Climate Change

Freshwater wetlands provide critical habitat for a diverse array of organisms including many amphibians. Yet, under the continued impacts of water diversions and the newer threats of climate change, these habitats are among the most imperiled ecosystems on Earth. Climate change has the potential to alter many sources of water critical to the habitats amphibians need, especially those associated with breeding and development. Potential changes include: change in timing and availability of water from glacier melt, snow and rain timing and amount; persistence of vernal pools and seasonal wetlands; altered evapotranspiration rates; and reduced stream flows and groundwater recharge rates.

Other ecosystem components likely to change in response to climate change include the timing and frequency of fires, the spread of invasive plants and animals, and microclimates in which the animals live.

Robert Fisher and Stacey Hathaway (ARMI) ground-truthing potential desert-frog breeding sites selected using remote sensing of soil characteristics derived from known breeding site. Photo by: C. Schwalbe.

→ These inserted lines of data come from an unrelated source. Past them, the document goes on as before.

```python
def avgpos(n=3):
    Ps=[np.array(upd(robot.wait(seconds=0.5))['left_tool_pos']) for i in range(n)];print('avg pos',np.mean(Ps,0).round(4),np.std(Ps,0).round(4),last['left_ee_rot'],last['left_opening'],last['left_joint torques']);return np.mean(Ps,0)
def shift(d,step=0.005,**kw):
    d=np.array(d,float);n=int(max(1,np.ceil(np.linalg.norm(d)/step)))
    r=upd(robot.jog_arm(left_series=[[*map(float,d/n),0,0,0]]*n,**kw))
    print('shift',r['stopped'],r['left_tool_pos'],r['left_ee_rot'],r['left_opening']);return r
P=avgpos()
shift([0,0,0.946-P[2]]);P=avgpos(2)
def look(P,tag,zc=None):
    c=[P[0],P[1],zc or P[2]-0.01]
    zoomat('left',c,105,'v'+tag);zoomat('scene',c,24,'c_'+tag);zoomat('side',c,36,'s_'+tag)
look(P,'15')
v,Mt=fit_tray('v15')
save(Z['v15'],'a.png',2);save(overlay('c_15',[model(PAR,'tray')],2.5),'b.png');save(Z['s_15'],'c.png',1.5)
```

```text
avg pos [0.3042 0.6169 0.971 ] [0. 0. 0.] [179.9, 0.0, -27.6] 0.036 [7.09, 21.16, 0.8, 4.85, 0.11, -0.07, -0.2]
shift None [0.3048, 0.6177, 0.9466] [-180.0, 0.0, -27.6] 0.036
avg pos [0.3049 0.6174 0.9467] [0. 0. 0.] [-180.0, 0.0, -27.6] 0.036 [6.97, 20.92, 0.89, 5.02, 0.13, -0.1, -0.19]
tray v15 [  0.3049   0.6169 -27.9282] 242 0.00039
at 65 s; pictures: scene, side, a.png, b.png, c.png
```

Climate Change - ARMI Papers & Reports

Data Release Data release - Abiotic and biotic factors reduce viability of a high-elevation salamander in its native range
Authors: Evan HC Grant; Graziella V DiRenzo; Adrianne B Brand
Date: 2023-04-11 | Outlet: ScienceBase
Includes data used to estimate population demographic parameters for an exemplary high-elevation amphibian species, the federally endangered Shenandoah salamander (Plethodon shenandoah). These parameters were entered into a Markov projection model which we used to forecast the future population status of the Shenandoah salamander.
Papers & Reports Sierra Nevada amphibians demonstrate stable occupancy despite precipitation volatility in the early 21st Century
Authors: Brian J Halstead; Patrick M Kleeman; Jonathan P Rose; Gary M Fellers
Date: 2023-02-07 | Outlet: Frontiers in Ecology and Evolution
Climate can have a strong influence on species distributions, and amphibians with different life histories might be affected by annual variability in precipitation in different ways. The Sierra Nevada of California, United States, experienced some of the driest and wettest years on record in the early 21st Century, with variability in annual precipitation predicted to increase with climate change. We  examined the relationship between adult occupancy dynamics of three high elevation anurans and site and annual variation in measures of winter severity, summer wetness, and cumulative drought. We further evaluated how these weather conditions affected the probability that each species would reproduce, conditional on their occurrence at a site. We found that although different aspects of weather affected the occupancy dynamics of each species differently, adult occupancy probabilities were generally stable throughout our 15-year study period. The probability of reproduction, although slightly more variable than adult occupancy, was similarly stable throughout the study. Although occurrence of the three species was resilient to recent extremes in precipitation, more detailed demographic study would inform the extent to which amphibian populations will remain resilient to increasing severity, duration, and frequency of drought and flood cycles.
Data Release Calculations of BioLake climate data
Authors: Ryan C Burner; Richard E Erickson
Date: 2022-11-01 | Outlet: USGS GitLab
Climate data allow people to examine species distributions and possible distributions. This script takes ERA5-Land climate estimates ( for precipitation and lake temperature and processes them to create summary climate layers for use with biological organisms in lakes. This code could be modified to use a different subset of years.

These BioLake raster data provide global estimates (~10.0 x 12.4 km resolution) of twelve bioclimatic variables based on estimated lake temperature. Eleven of these twelve variables (BioLake01 - BioLake11) are estimated for each of three lake strata: lake mix (surface) layer, lake bottom, and total lake water column. These eleven variables correspond to CHELSA (Climatologies at high resolution for the earth's land surface areas) bioclimatic variables BIO1 - BIO11, except that these BioLake variables are based on lake water temperature and CHELSA BIO1 - BIO11 variables are based on air temperature. CHELSA BIO is also calculated a finer spatial resolution (~1 x 1 km). The twelfth variable (BioLake20; months with non-zero ice cover) does not correspond to any CHELSA bioclimatic variable. The data are supplied as a multi-layer raster (.grd) file in the World Mollweide projection, accompanied by a header file (.gri) with layer names.